NEW YORK -- There are no signs that a crime was committed in the death of the first black woman appointed to New York state’s highest court whose body was found on the bank of the Hudson River, police said Thursday.
“There is no apparent injuries to her body. It appears to be noncriminal at this point,” Chief of Detectives Robert Boyce said Thursday.
Suicide is not being ruled out.
The NYPD harbor unit retrieved her body from the Hudson on Wednesday, a day after she was reported missing.
Boyce said that Abdus-Salaam was last seen Monday night. She was dressed in gym clothes, according to CBS New York.
“She also spoke with her assistant Tuesday morning. At that point, our case picks up,” he said. “We’re trying to find out, exactly, her whereabouts thereafter.”
He said detectives are fanning out in Abdus-Salaam’s neighborhood to see if they can find any video of the judge leaving her apartment.
“One item that gave us a lead immediately and that was her MetroCard,” Boyce said. “We found out that she last used it on 42nd Street on Monday.”
Police say Abdus-Salaam spent the weekend in New Jersey with her husband.
All of her property has been recovered, including her car.

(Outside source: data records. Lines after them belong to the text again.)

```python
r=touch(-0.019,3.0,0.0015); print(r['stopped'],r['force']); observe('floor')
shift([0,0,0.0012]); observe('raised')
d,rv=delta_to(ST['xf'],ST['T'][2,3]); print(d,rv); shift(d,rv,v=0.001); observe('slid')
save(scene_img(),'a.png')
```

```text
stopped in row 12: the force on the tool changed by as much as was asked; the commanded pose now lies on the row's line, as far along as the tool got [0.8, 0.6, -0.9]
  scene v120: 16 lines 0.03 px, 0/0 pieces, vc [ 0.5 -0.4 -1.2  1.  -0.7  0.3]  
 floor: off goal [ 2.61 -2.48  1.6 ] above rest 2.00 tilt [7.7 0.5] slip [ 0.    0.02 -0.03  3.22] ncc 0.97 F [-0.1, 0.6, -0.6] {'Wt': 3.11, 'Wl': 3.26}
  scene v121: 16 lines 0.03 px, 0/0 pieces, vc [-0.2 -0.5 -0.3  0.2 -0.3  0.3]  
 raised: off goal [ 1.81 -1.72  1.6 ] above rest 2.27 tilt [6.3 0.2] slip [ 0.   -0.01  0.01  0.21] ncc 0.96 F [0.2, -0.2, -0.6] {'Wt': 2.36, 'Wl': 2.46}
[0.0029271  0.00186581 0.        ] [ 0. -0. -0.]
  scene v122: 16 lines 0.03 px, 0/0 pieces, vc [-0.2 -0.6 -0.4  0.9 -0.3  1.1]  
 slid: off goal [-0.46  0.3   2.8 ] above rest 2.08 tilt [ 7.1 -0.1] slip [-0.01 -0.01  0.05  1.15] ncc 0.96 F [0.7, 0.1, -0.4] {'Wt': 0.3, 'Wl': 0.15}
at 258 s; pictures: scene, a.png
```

Her seemingly inexplicable death hit those who knew the judge like a physical shock.
Democratic Gov. Andrew Cuomo, who appointed Abdus-Salaam to the state’s Court of Appeals in 2013, called her a “trailblazing jurist.”

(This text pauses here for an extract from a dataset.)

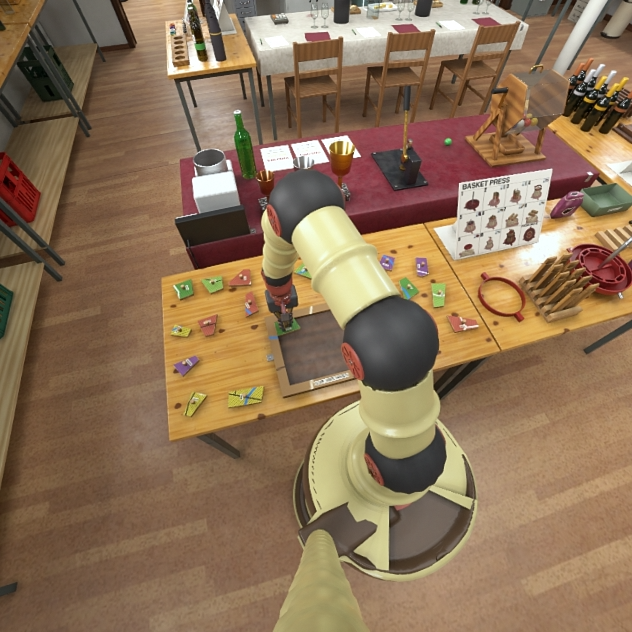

“It was like someone punched me in the face. I just couldn’t believe that this person who I’ve known for over 30 years is gone,” friend Randolph McLaughlin said. “I was on the phone with judges last night, court workers. People were literately weeping, weeping.”
Sean Johnson helped take care of Abdus-Salaam’s home on West 131st Street in Harlem when she was away.
“It’s hard, it’s very hard,” he said. “I see if she got killed or something here on the street or somebody shot her, but just to be found in the river? That’s not her, that’s not her at all.”
The area where she was found is also baffling, Young reported. The Hudson River is more than a mile from Abdus-Salaam’s home, but the Harlem River is only half the distance in the opposite direction.
“I don’t believe she committed suicide. She could have been there going shopping at Fairway and gone across the street,” McLaughlin said, noting there’s water that’s closer. “Very close exactly, and easier to get into, if you will.”
Former Gov. David Paterson knew Abdus-Salaam for 45 years.
“I can’t think of a person who could even serve on the United States Supreme Court that would be more prepared or apt,” he told Alex Silverman of WCBS-AM. “Wonderful human being, kind of like Rudyard Kipling wrote, ‘to walk with kings and retain the common touch.’ That was Sheila.”
In a tweet, Mayor Bill de Blasio called her a “humble pioneer.”
Abdus-Salaam graduated from Barnard College and received her law degree from Columbia Law School.
She started her career as a staff attorney for East Brooklyn Legal Services. She served as a judge on the Manhattan state Supreme Court for 14 years.